There were two pairs of Flaktowers built in Hamburg during World War II. One was built by Heiligengeistfeld in the north, the other pair to the south by Wilhelmsburg. The northern pair was a first generation pattern, similar to those built in Berlin. The southern pair was a second generation pattern, as in Vienna. Each gun tower (G-Tower) was paired with a fire-control tower (L-Tower) which did all fire-control and range-finding. Both of the L-Towers in Hamburg were destroyed after the war. During the war these towers served actively in defense of the city, and passively by sheltering civilians and art treasures from the city’s museums.
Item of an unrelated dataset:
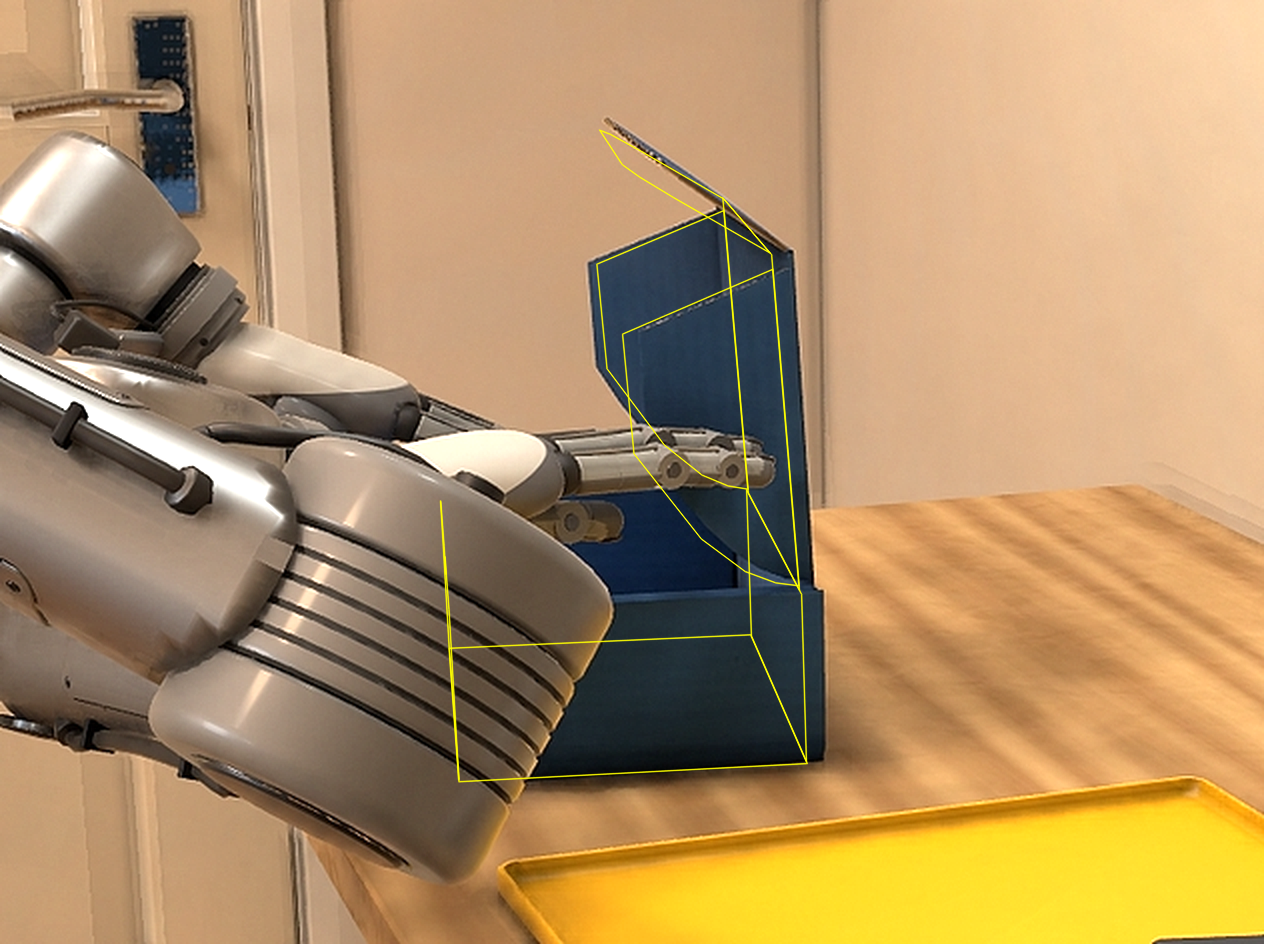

A number of shelters and other bunkers were also built near the Flak Towers to protect the city’s inhabitants.

Hamburg’s proximity to the North Sea along with the concentration of heavy industry and the fleet, made the city a favorite target for Allied bombing raids. During Operation Gomorrha, (Jul-Aug 1943), between 40-50,000 people were killed and roughly a third of the city’s housing was destroyed. During one attack, on 27 July 1943, 787 bombers attacked, causing what became known as a firestorm. This phenomenon occurred when the heat of the fire was so intense that it actually sucked in oxygen from the surrounding area. This caused wind forces up to 240 km/hr to follow. The actual temperatures were so high that asphalt was literally burning in the streets. Between the actual fire, and the fact that oxygen was being sucked out of the shelters and basements, up to 34,000 people died that night alone. By the end of the war, the Allies had conducted over 200 air raids on Hamburg. During these raids, the Allies lost 440 bombers over Hamburg.

Hamburg is currently characterized by its history and there are a large number of monuments to victims of the bombings throughout the city.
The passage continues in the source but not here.